Following the warnings given by Jesus, his apostles, and the old testament prophets, this view sees the destruction suffered by wicked cities in the old testament as models of the destruction of the wicked at the end of the age (eg. Jude 7)
It sees this destruction as a process that is not over in an instant, but nor is it endless. As with the cities of old, it is the most wicked that will undergo the greatest suffering.
This view fits perfectly with the “eye for an eye, tooth for a tooth” justice of the law of Moses (Leviticus 24:20, Matthew 5:38). That law maintained a sense of proportionality and put a limit on personal retribution. It would be strange if it did not reflect God’s character, who I believe also has a sense of fairness and proportionality in his justice, in keeping with his many declarations to reward or punish men “according to their deeds” (Psalm 28:4, Isaiah 59:18, Jeremiah 17:10, Ezekiel 36:19, Matthew 16:27, Romans 2:6, Revelation 2:23).

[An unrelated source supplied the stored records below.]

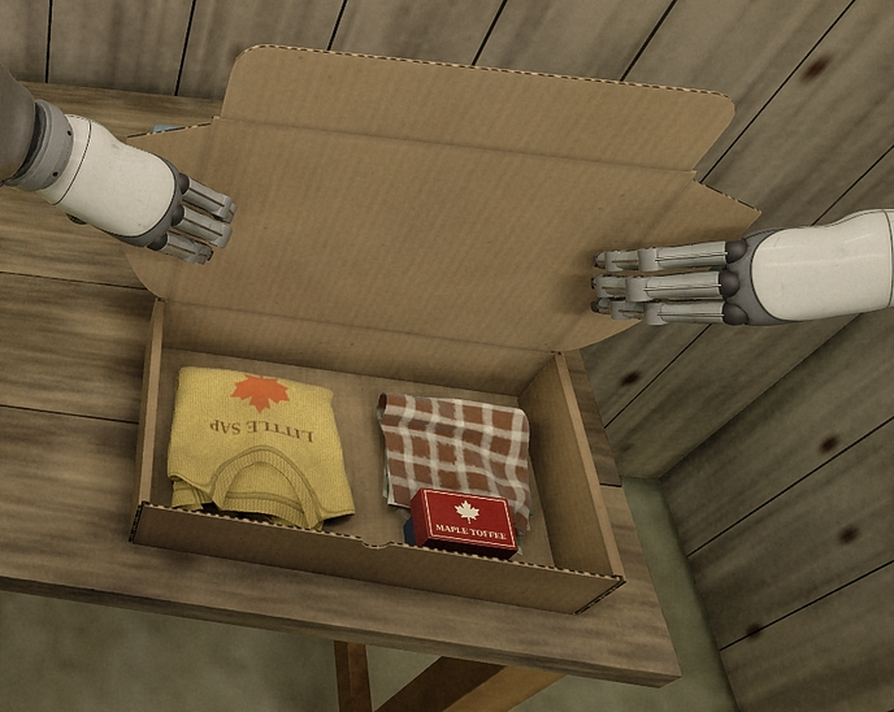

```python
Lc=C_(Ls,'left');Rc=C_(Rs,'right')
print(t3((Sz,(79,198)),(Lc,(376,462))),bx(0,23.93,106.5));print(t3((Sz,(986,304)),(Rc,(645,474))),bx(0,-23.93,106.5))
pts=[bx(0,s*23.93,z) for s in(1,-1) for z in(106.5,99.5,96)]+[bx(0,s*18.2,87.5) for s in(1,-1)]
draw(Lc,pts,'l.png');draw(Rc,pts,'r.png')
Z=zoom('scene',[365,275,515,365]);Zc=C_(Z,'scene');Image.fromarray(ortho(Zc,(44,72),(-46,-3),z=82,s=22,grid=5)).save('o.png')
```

This view fits perfectly with the distinctions Jesus makes among the lost. Because punishment is not unlimited, it can be more “bearable” for some than for others. There can be “many lashes” for some, while for others there are “few”.

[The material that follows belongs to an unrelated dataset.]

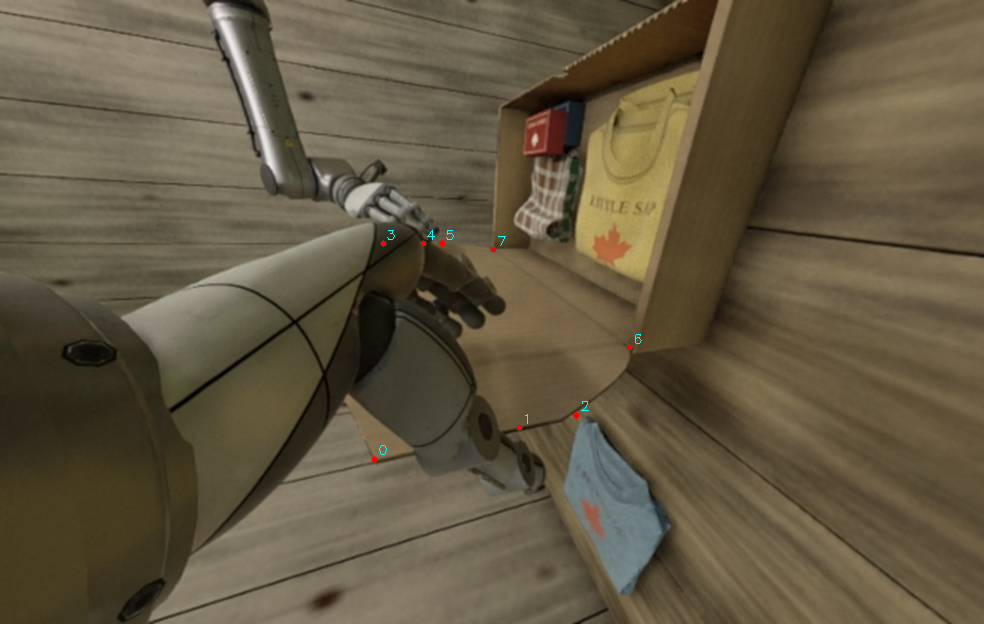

This view easily resolves the question of the fate of infants, so problematic for evangelicals. If adults with no knowledge of the gospel receive “few” lashes, it is a fairly logical extension to hold that children of unbelievers who die before they reach an age of responsibility receive no lashes at all. As they are born in sin (Psalm 51:5) they are under sentence of death, but it is a death that involves no suffering. (If only the early Rome-centred church had understood this, there would never have been a mad panic to baptise infants, and the church today would not be divided over infant baptism.)
Punishment in this age is meant to lead sinners to repentance. Eternal punishment, which would perhaps be better translated “the punishment of the age to come”, is everlasting in the sense that it is irreversible. It is symbolised by an unquenchable fire that burns long after it has effected its punishment and completed its destruction of the enemies of God. The fire is a perpetual reminder of the consequences of rebellion and an everlasting testimony of how great is our deliverance in Christ. The Israelites were never to forget their deliverance from Pharaoh’s army in the Red Sea. They remembered it every Sabbath. Similarly, throughout eternity God’s children will remember what they have been delivered from.
I am not asserting that this view accurately reflects all that the bible has to say on the subject. That is to big a call for me, and is something that I think ultimately needs to be reviewed by church leaders. However I do support the view as worthy of serious examination. If correct, it presents a picture of God who is truly just in his punishment of the wicked, and who is also just in sending his Son to suffer punishment for the redeemed truly equivalent to the punishment they have been spared.
At this point, some of you may feel a little confused. That’s not surprising – this is potentially a theological sea-change. Remember that Jesus has promised individuals and the church “seek and you shall find”. If we can but admit our ignorance, his Spirit is only too willing to instruct us. Fortunately we are saved by grace and not by our knowledge! Otherwise the church would be in even deeper trouble.
So be challenged, be encouraged. His Spirit and his truth will prevail!